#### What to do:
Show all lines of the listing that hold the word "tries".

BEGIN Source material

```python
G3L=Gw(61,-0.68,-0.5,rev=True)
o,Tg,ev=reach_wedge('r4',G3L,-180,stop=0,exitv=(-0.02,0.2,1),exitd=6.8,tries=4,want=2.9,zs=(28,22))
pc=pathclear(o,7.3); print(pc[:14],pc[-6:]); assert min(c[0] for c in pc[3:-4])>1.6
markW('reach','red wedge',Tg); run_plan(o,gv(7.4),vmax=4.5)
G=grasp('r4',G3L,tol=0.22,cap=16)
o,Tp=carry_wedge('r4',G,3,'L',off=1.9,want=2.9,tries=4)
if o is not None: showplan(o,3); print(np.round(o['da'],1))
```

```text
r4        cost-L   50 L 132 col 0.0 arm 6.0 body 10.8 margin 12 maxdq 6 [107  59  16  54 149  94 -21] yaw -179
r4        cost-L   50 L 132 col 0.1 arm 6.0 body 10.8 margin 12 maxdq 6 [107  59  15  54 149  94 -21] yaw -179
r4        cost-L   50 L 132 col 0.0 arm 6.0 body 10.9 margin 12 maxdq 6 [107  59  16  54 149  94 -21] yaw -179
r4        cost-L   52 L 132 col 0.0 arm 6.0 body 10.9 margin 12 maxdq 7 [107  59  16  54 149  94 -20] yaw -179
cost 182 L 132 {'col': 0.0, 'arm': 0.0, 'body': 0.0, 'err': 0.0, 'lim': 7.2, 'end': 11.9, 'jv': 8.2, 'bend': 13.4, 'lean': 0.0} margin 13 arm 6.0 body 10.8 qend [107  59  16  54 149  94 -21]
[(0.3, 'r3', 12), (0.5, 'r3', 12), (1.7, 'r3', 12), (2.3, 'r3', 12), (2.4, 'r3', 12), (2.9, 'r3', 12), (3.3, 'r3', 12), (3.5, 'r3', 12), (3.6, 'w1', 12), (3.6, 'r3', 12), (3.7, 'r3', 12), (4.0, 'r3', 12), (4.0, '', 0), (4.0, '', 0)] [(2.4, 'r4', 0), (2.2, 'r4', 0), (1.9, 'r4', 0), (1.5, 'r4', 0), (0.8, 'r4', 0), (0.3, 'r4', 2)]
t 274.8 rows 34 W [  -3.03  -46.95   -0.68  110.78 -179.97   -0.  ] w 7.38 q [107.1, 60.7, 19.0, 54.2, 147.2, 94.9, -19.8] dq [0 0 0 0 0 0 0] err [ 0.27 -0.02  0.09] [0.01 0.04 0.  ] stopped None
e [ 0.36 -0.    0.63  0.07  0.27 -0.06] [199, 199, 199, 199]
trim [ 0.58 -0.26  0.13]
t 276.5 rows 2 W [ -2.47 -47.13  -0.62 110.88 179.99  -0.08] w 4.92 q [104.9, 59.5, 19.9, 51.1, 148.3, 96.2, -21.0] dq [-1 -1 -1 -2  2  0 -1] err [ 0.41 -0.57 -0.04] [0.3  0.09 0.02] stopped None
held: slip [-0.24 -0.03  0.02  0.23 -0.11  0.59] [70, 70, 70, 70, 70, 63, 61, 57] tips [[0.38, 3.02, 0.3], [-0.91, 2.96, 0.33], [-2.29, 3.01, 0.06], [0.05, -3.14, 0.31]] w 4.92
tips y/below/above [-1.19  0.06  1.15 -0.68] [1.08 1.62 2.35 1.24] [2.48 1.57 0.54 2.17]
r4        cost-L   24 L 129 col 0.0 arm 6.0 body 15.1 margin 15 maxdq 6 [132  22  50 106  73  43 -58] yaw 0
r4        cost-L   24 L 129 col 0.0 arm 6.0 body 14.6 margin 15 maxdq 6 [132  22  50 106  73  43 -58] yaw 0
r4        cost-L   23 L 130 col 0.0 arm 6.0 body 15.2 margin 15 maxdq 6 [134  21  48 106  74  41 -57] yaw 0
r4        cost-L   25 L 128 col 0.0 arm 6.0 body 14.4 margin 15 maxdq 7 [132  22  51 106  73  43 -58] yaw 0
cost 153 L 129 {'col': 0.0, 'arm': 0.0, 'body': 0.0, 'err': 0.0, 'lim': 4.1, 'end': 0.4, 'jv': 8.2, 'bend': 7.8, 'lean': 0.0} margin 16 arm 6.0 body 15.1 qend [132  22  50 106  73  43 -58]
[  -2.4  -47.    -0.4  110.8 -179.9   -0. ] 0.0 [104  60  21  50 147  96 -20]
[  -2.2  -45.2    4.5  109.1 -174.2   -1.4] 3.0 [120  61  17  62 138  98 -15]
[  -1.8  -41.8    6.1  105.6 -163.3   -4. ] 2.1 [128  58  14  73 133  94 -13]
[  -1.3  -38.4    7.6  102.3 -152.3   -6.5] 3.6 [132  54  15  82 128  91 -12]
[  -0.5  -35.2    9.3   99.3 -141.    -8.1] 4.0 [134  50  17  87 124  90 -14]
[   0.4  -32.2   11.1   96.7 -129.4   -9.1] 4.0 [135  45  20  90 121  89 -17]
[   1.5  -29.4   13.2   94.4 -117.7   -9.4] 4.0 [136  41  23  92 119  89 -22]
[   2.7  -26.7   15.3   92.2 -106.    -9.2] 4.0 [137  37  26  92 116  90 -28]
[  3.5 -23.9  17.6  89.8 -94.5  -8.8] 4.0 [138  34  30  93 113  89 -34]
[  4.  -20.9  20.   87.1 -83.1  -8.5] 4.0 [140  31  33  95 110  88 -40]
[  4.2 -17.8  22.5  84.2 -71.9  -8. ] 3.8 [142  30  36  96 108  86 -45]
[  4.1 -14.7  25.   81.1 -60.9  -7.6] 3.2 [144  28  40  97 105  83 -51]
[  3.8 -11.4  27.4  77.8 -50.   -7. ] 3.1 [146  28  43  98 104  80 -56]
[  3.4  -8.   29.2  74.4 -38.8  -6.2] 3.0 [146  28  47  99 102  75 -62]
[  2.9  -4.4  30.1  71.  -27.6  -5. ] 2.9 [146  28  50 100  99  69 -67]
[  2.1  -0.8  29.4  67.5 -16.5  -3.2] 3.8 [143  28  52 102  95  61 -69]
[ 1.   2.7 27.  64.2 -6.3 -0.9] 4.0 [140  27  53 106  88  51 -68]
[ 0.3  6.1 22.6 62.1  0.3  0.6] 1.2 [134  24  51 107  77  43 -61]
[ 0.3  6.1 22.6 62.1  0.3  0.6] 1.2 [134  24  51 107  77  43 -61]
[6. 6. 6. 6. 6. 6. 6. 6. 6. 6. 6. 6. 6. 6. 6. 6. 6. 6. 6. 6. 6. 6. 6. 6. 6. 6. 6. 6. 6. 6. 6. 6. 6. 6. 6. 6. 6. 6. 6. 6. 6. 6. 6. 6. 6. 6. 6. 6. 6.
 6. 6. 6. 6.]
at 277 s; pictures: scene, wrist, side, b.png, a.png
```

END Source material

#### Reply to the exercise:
o,Tg,ev=reach_wedge('r4',G3L,-180,stop=0,exitv=(-0.02,0.2,1),exitd=6.8,tries=4,want=2.9,zs=(28,22))
o,Tp=carry_wedge('r4',G,3,'L',off=1.9,want=2.9,tries=4)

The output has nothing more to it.